Good advice. Sometimes, as you know, a shop will assign an instructor at the last minute. I had no idea who my instructor would be when I took the Deep course in 2012--I just signed up, expecting I would be taught everything I needed to know. I had lucked out with being taught an excellent Rescue course in 2004 and had no reservations about taking another PADI course. But discussing things beforehand with one's prospective instructor is not always as easy or expected as it is in the tech diving realm.
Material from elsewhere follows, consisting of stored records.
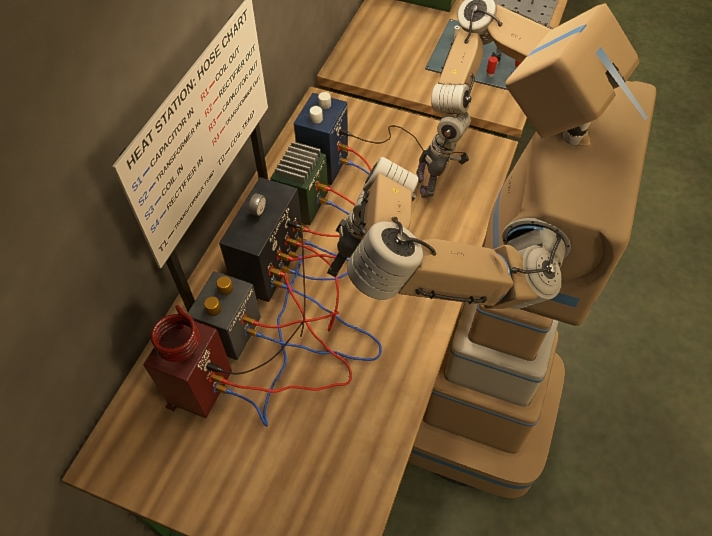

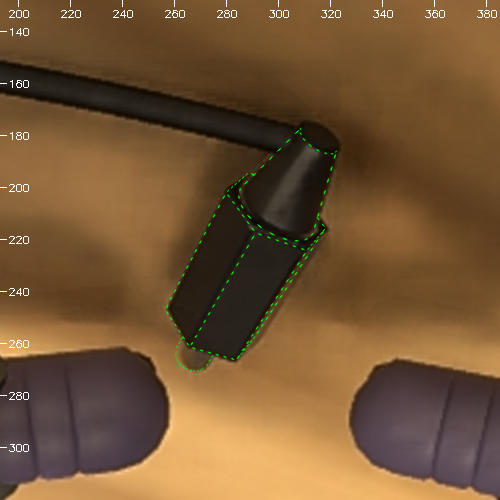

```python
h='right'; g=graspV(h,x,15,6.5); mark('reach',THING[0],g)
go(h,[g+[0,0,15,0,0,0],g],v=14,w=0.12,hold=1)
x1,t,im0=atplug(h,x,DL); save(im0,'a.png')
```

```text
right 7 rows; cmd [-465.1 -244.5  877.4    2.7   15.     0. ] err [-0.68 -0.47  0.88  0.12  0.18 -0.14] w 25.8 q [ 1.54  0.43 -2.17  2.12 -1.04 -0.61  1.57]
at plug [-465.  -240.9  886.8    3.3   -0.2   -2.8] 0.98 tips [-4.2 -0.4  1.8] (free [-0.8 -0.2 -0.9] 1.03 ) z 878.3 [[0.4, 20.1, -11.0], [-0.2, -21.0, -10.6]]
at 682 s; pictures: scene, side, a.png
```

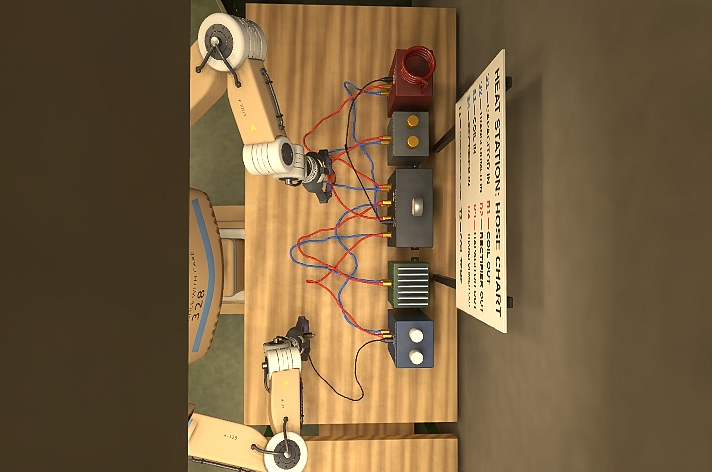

I don't think "gas management" was even in my vocabulary, and I wouldn't have had any idea what to ask.Your memory of a course 18 years ago is interesting, but probably not very relevant to someone taking the class today from a different instructor.
My response was what the PADI Instructor Manual says, today.
Whether a particular instructor meets that standard, ignores it, or goes beyond it, is the key issue.
Anyone thinking to take the class would be advised to discuss with the instructor -- before the class -- how gas management will be addressed. The background do do this should have been obtained in the student's AOW class, which is a prereq for Deep.
Similarly to what I believe @Divin'Papaw describes, in my Deep course I learned a diver could choose to do this, or a diver could choose to do that, and the bottom line is to reserve enough gas for the dive you're doing. Okay. The silver lining of my Deep course was that my resulting frustration is what prodded me to seek training that might give me more concrete direction. (Some might say GUE hits you over the head with that concrete, but being told to "do it this way for present purposes" is exactly what I wanted.)